In God’s providence, I also had two previously planned trips that I took in the first few weeks after losing my future job. The first was to visit my sister and brother-in-law in Florida, and it was so refreshing to just sit and de-stress. I was able to spend more time in the Word and pray, and also just sit in the presence of God and cast my anxieties on Him.

Directly after getting back from Florida, I went up to Estes Park for the yearly Capstone event put on by Unbound (my alma mater). It was perfect timing. I’d just spent a week relaxing, de-stressing, and unraveling my mind in God’s presence, now I was in the presence of people I respected greatly who I could talk through my situation with. That event—every talk, every conversation—felt God appointed to encourage and strengthen me to hope in Him again. It was refreshing in a different way.

Coming home, I felt lighter and closer to God.

But while I was in Estes Park, that was when the freeze the killed the tree leaves happened. On the whole, I was doing better, but my situation still hadn’t changed. I had been able to release the weight of it all for two weeks, but now it was all staring me in the face again. And I was taking my daily walk surrounded by many large metaphors for the state of my life.

At Capstone, Jonathan Brush (Unbound’s CEO) had encouraged me to be honest in my prayers to God. Even telling God that I was trying to believe that He is good, but the circumstances He was allowing was making it really difficult to do so. So as I walked through those dead trees, I cried and prayed honest prayers. And I wondered if there was hope for redemption in any of these situations.

Then, almost a month later, I began to see what I had only hoped could happen. Little green leaves were starting to come out on those “dead” trees.

The dead, shriveled leaves were still there, but new growth was happening beside and around them. It truly felt like a miracle!

And now, as I walk around the neighborhood, I’m almost sobbing as I see the miraculous redemption of what felt like thousands of hopeless circumstances. A thought even came to mind (maybe from God?), that these trees are even more beautiful than the ones that leafed out normally. They hold the scars of the difficult time they went through, but they even more triumphantly bear the verdant proof of resilience and new life. And I couldn’t help but think that God was continuing to use these trees as a metaphor for my life, to show me that, in Him, redemption is always possible—no matter how dire the circumstances.

My situation still hasn’t changed. I’m still mourning my grandma, worried about my dad’s health (and mine), and without a full time job. And I still have hard days when the weight of it all threatens to crush me. But, by God’s grace, I also have more hope in Him than I have had for a very long time. He is teaching me so much (and honestly each deserves its own blog post), but the biggest lesson I think He is impressing on me is that He really just wants *me*. He wants me to be closer and in deeper communion with Him.

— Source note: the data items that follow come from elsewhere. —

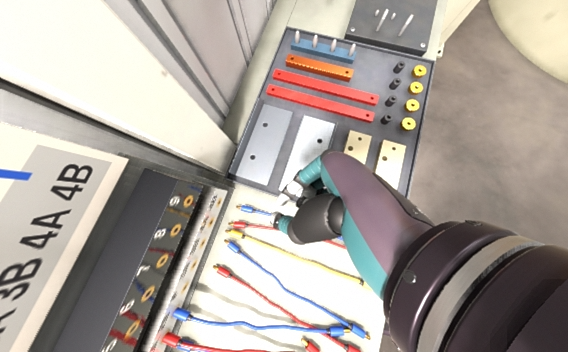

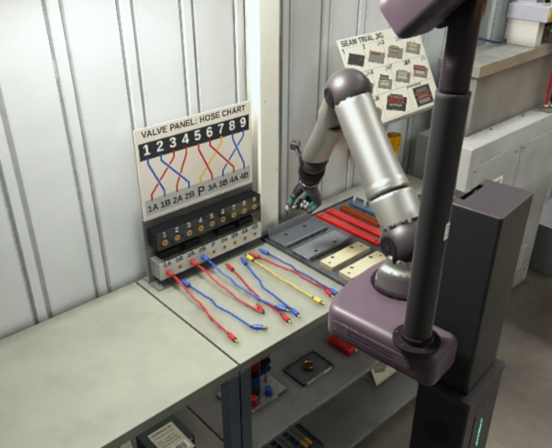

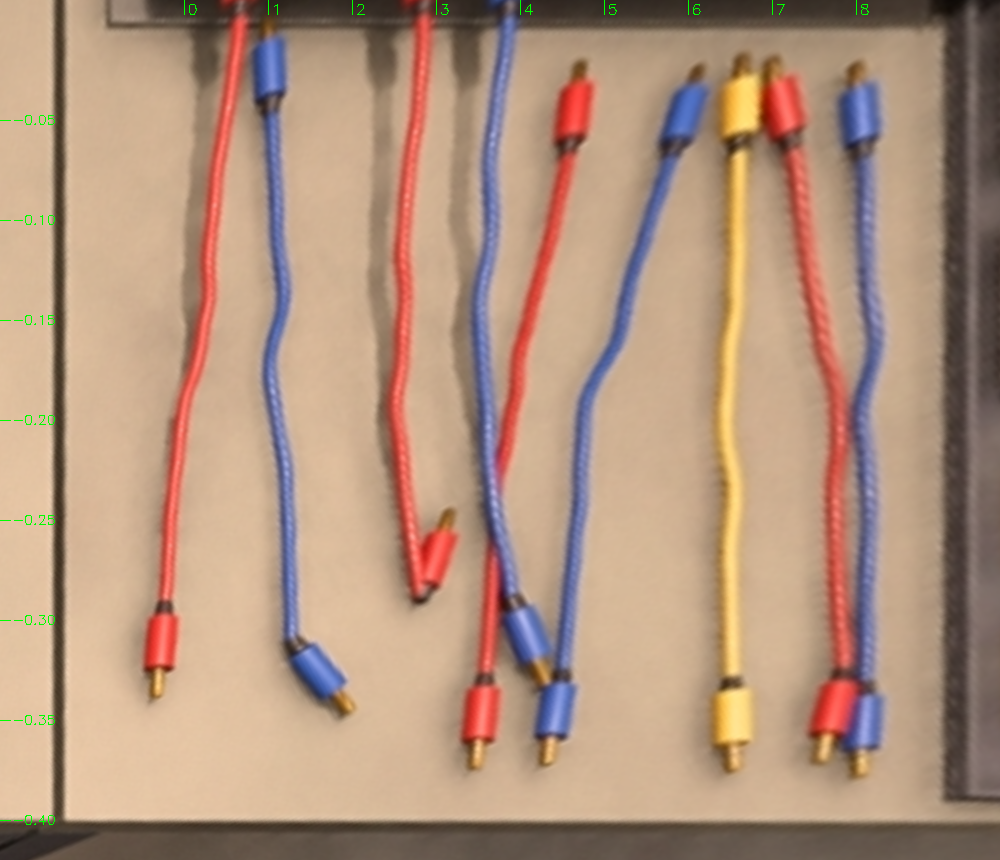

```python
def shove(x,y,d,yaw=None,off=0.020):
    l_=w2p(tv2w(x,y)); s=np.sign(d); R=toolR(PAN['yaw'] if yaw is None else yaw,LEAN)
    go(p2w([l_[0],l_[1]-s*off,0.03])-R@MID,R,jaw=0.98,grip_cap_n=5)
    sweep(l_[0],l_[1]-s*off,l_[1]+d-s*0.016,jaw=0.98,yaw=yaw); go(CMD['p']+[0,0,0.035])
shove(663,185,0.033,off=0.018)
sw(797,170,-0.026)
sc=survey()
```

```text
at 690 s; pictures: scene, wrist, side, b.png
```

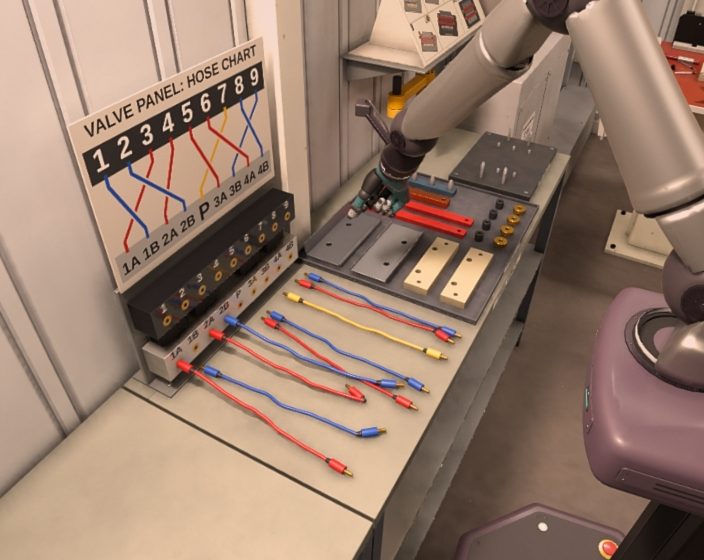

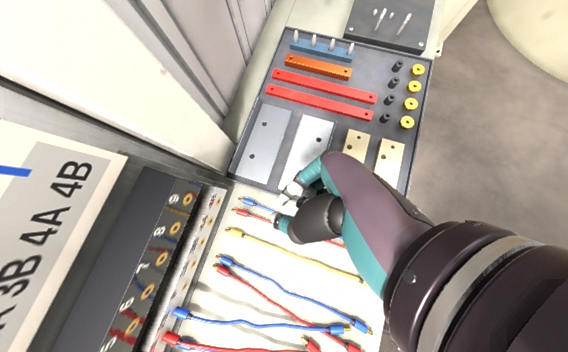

For at the end of the day, He is the real prize anyway.

So I’ll leave off this tale here for now. Like most tales of redemption, it’s caught in the midst of the “already but not yet.” And I’m learning that is the real tension of redemption. Hopefully I’ll write a part 3 to this later, and be able to share how God has worked the redemption in my life. In the meantime, I’ll try to tease out into words some of the things that He has been teaching me.